The present invention makes it easier to create a comfortable space for users by reducing the impression of stiffness.

FIG. 1A is a diagram showing an example of an operating device according to an embodiment, and FIG. 1B is an example of a block diagram of the operating device. FIG. 2(a) is a diagram showing an example of a housing of an operating device according to an embodiment with a covering member removed, and FIG. 2(b) shows an example of a cross section taken along line A-A in FIG. 2(a) as viewed from the direction of the arrow. Figure 3(a) is a diagram for explaining an example of the operation when operating an embroidered electrode having a plus sign design provided on a covering member of an operating device in an embodiment, and Figure 3(b) is a diagram for explaining an example of the operation when operating an embroidered electrode having an upward triangular design. 4A and 4B are diagrams for explaining an example of an operation when a tracing operation is performed on stitch-like electrodes provided on a covering member of the operating device according to the embodiment. FIG. 5 is a flowchart showing an example of the operation of the operation device according to the embodiment.

Summary of the Preferred Embodiments
The operating device according to the embodiment is generally configured to include a housing, a covering member formed using cloth and covering the housing, a first electrode unit provided on the covering member and having flexibility to follow deformation of the covering member, a second electrode unit provided on the housing so as to face the first electrode unit and perform electrostatic coupling, an illumination unit provided on the housing and providing illumination through the covering member to provide feedback of contact detection of the detection object with the first electrode unit, and a control unit electrically connected to the second electrode unit and the illumination unit, determining contact of the detection object with the first electrode unit based on a change in capacitance, and controlling the illumination unit to provide illumination.

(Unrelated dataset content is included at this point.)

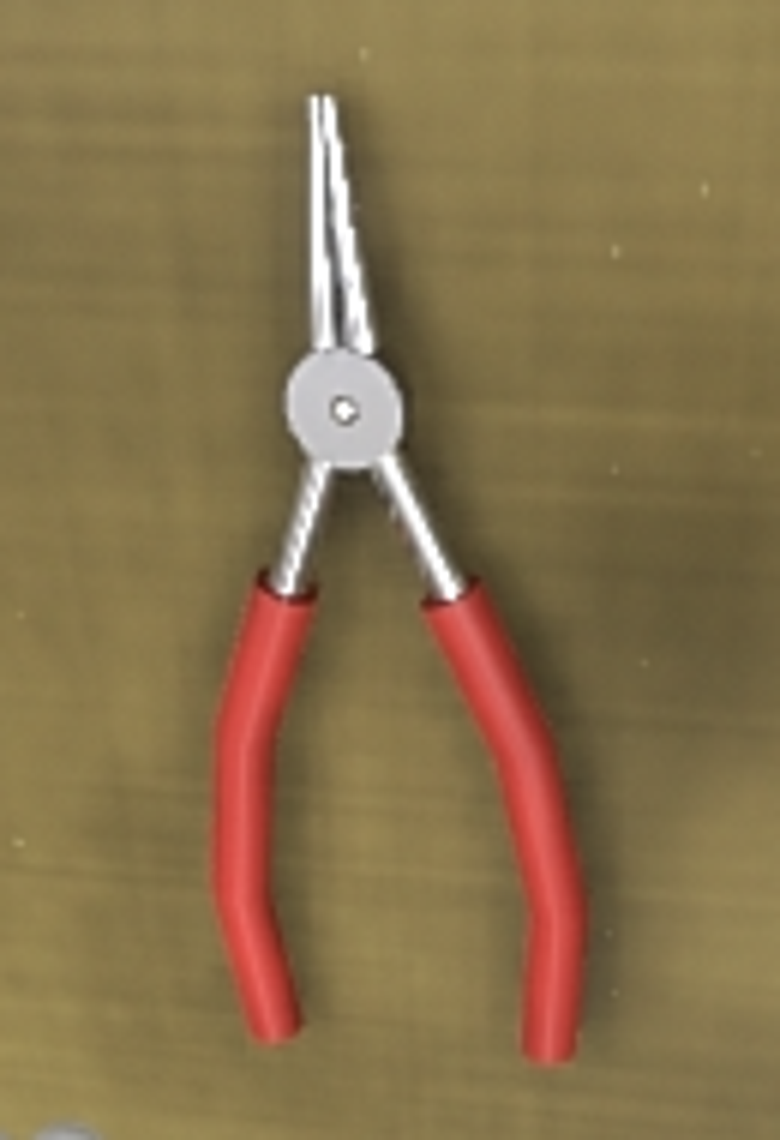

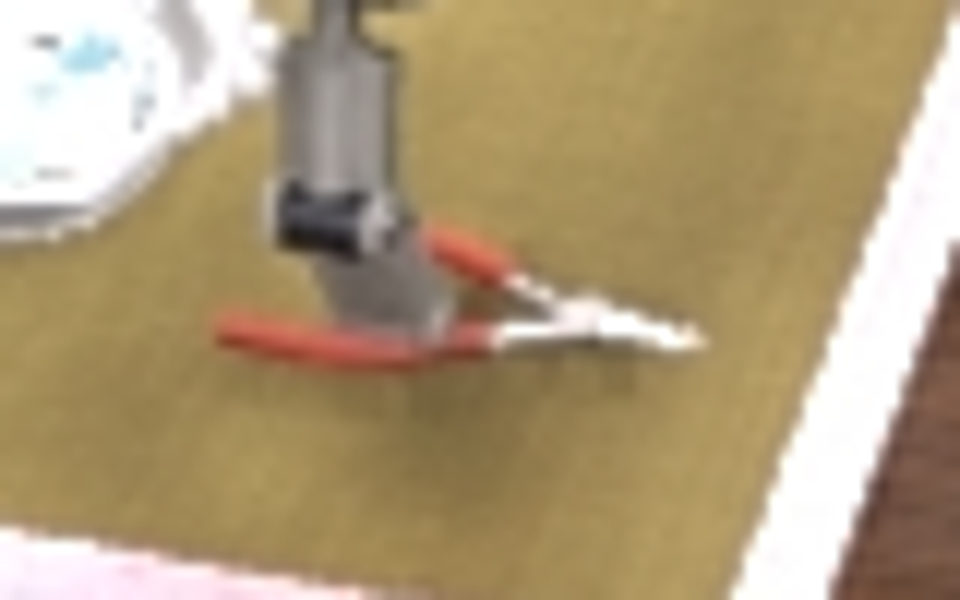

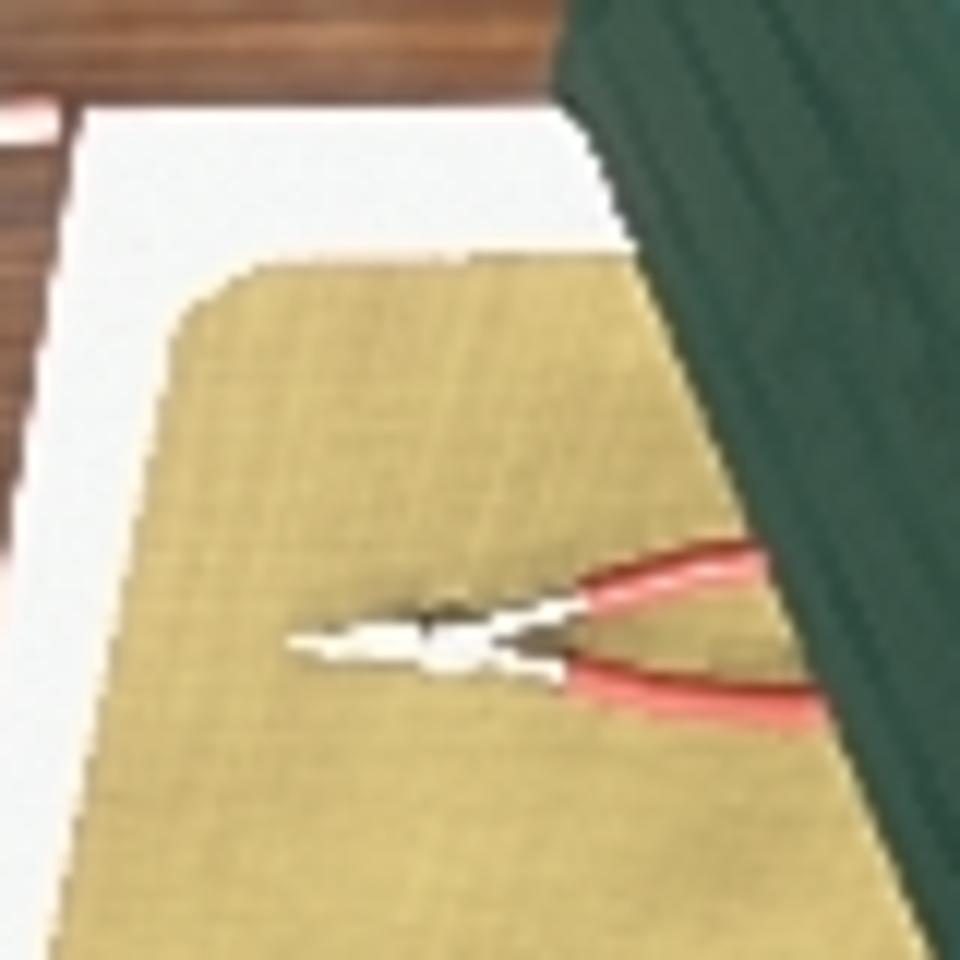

Instead of exposing metal or resin, which gives the user a hard impression, this operating device exposes a covering member made of cloth, which gives the user a softer impression than metal or resin. In addition, the operating device is illuminated through the covering member as feedback on the operation, so the lighting itself is softer than when this configuration is not adopted. Therefore, the operating device can suppress the hard impression and make it easier to create a comfortable space for the user.

[Embodiment Mode]
(Overview of operation device 1)
Fig. 1(a) is a diagram showing an example of an operating device, and Fig. 1(b) is an example of a block diagram of the operating device. Fig. 2(a) is a diagram showing an example of a housing with a covering member removed, and Fig. 2(b) shows an example of a cross section taken along line A-A in Fig. 2(a) as viewed from the direction of the arrows. Note that in each of the figures according to the embodiments described below, the ratio between figures may differ from the actual ratio. Also, in Fig. 1(b), the flow of main signals and information is indicated by arrows.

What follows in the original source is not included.